The officer suggested going to civic center to see if she had been evacuated to that location, explaining that he would check the address in the meantime.

However, Curry was not at the evacuation spot. The officer then called Kelley and said "I'm sorry your grandmother's property is gone -- it totally burned down," she recalled in her interview with KABC.

She was told to file a missing persons police report.

A member of the national guard was able to escort Kelley to her grandmother's address on Friday, she said. When she arrived, "it was total devastation," she said, adding: "Everything was gone except her blue Cadillac."

Beamer-Wilkinson, Kelley's sister who lives in Colorado, tried to help from afar by calling the medical examiner's office. But she wasn't able to get any concrete answers.

They said they hadn't been out to that area yet, but it was on their list and they had her name, Beamer-Wilkinson said.

That was all the two granddaughters had been able to do so far.

"We are just kind of in a wait-and-hold pattern right now," Beamer-Wilkinson added. "It's very hard to be waiting and not know anything."

ABC News reached out to the medical examiner for comment.

The sun is visible through smoke after the Eaton Fire tore through a neighborhood, while a pair of massive wildfires menacing Los Angeles from the east and west were still burning uncontained, in Pasadena, Calif., on Jan. 9, 2025.
Mario Anzuoni/Reuters

"Our souls are aching, our hearts are broken," Kelley told KABC. "She loved Altadena. There is no one who loved that city more than my grandmother."

"She just loved life, and at 95 she was still very active," Beamer-Wilkinson added. "She looked beautiful – she took really good care of herself, she took great pride in who she was and who she represented -- and she was an amazing grandmother."

"She said she had yet began to live, so I knew she would just be here beyond 100," Kelley said. "She still wanted to date, she wanted to find a husband."

"I felt so privileged to know this woman and to have her as my grandmother," Beamer-Wilkinson said.

The sisters explained that they couldn't think of any reason that Curry wouldn't have reached out to them by now if she had survived.

"You just wouldn't think that a fire is going to destroy everything," Beamer-Wilkinson said.

"They have to do better with the emergency system because there's a that was a very elderly kind of community," Kelley said. "There's a lot of retirees there, and we can't just rely on the cellphone, because elderly people don't really do cellphones. They don't. That's not the only way we should notify people when there's evacuation orders."

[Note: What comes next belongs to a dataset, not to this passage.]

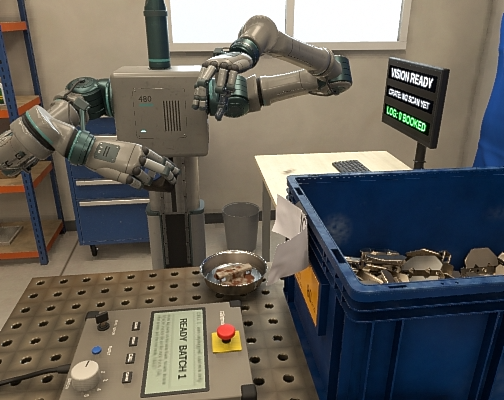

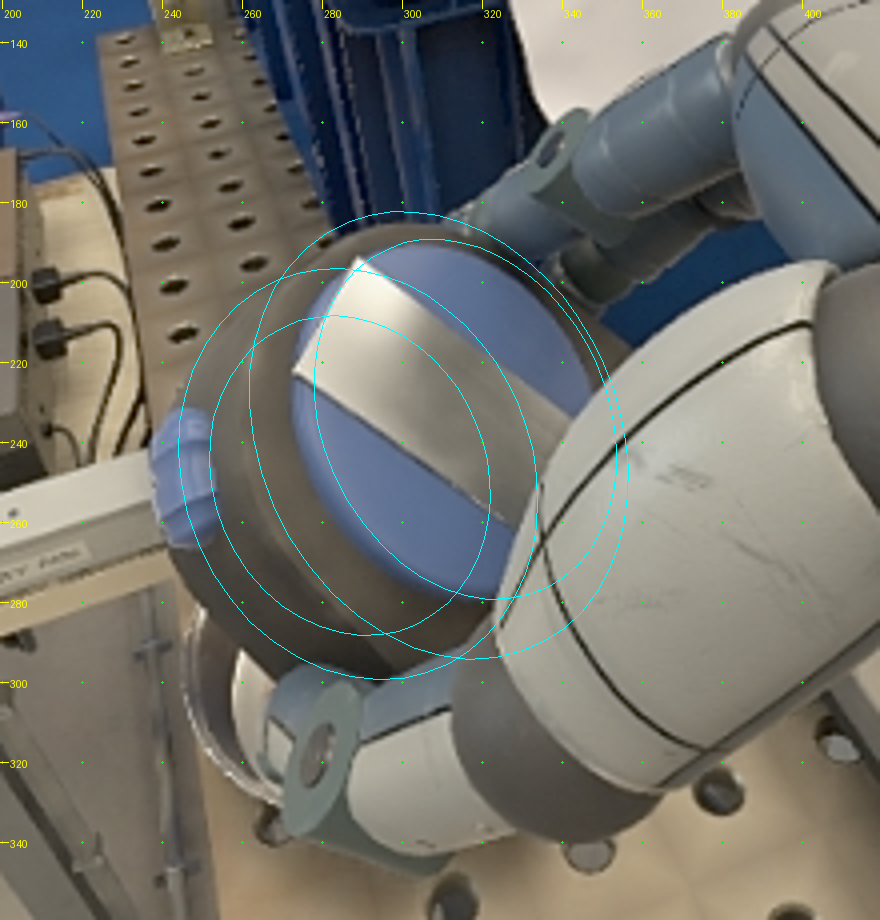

"And why did it not happen earlier?" she continued. "Why was I allowed to be to have access to her home at midnight and not have any danger warnings? No highway signs up the way saying, 'This is evacuation zone.'"

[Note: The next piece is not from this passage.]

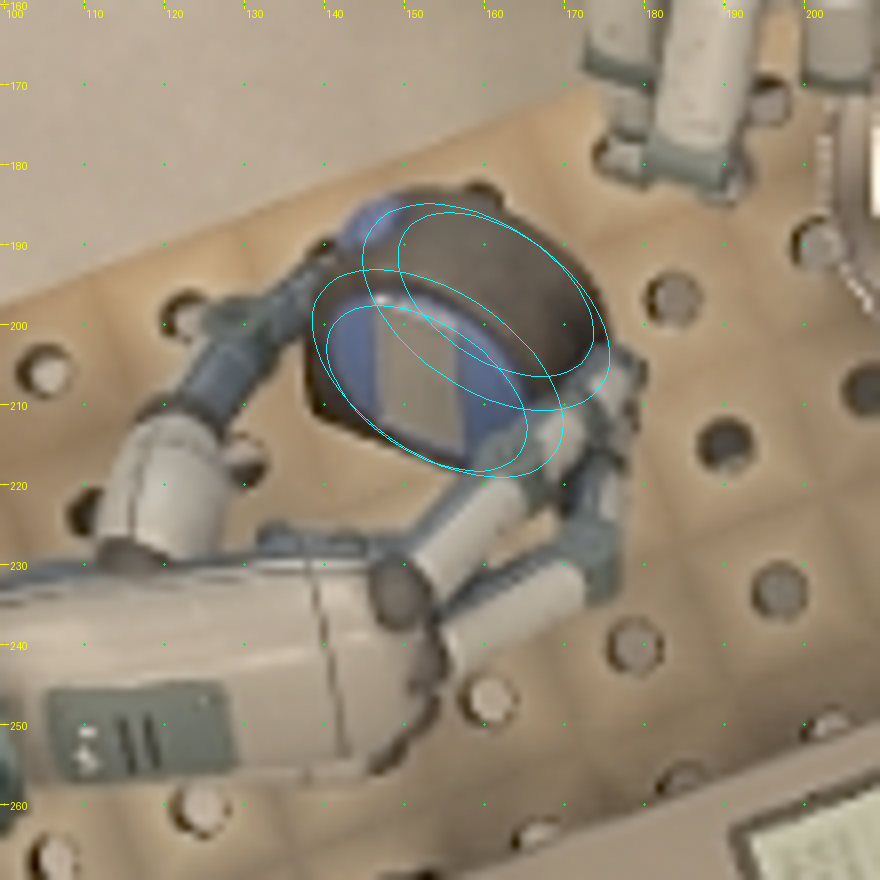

"When we talk about the elderly, I think we tend to, as a society, dismiss them and think, 'Well, they live their life.' And yes, she was 95, but she had a lot more to give," Beamer-Wilkinson said. "It's a shame that no one saved her."

"And I mean, again, maybe we're talking out of turn. Maybe she's going to turn up, right? We're pulled by that 1% I hope," she said, adding that they were not confident that they would see their grandmother again, but: "We just want to know, right?"